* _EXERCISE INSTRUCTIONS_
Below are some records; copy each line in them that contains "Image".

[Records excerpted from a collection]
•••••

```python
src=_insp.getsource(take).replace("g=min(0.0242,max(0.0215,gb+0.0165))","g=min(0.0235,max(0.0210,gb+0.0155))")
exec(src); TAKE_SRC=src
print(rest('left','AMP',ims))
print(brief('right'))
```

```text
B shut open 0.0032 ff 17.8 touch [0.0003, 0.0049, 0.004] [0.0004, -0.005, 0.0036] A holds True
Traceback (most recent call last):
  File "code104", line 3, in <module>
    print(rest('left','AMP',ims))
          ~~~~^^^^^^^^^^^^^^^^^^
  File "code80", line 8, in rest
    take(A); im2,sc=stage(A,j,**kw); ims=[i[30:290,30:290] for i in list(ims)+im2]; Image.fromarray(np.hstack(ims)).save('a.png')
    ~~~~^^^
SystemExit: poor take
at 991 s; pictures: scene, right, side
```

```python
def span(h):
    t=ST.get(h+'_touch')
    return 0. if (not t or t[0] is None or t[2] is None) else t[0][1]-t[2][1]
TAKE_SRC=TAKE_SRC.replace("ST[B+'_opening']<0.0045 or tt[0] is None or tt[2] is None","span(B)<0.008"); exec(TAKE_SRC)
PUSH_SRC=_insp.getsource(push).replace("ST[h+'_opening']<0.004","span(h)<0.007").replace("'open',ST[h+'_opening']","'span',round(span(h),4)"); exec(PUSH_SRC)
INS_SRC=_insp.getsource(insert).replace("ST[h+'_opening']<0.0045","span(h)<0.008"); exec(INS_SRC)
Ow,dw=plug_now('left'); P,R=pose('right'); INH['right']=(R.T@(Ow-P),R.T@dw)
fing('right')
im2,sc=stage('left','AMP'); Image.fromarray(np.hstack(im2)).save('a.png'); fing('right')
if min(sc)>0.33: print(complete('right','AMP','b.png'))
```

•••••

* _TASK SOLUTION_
    take(A); im2,sc=stage(A,j,**kw); ims=[i[30:290,30:290] for i in list(ims)+im2]; Image.fromarray(np.hstack(ims)).save('a.png')
im2,sc=stage('left','AMP'); Image.fromarray(np.hstack(im2)).save('a.png'); fing('right')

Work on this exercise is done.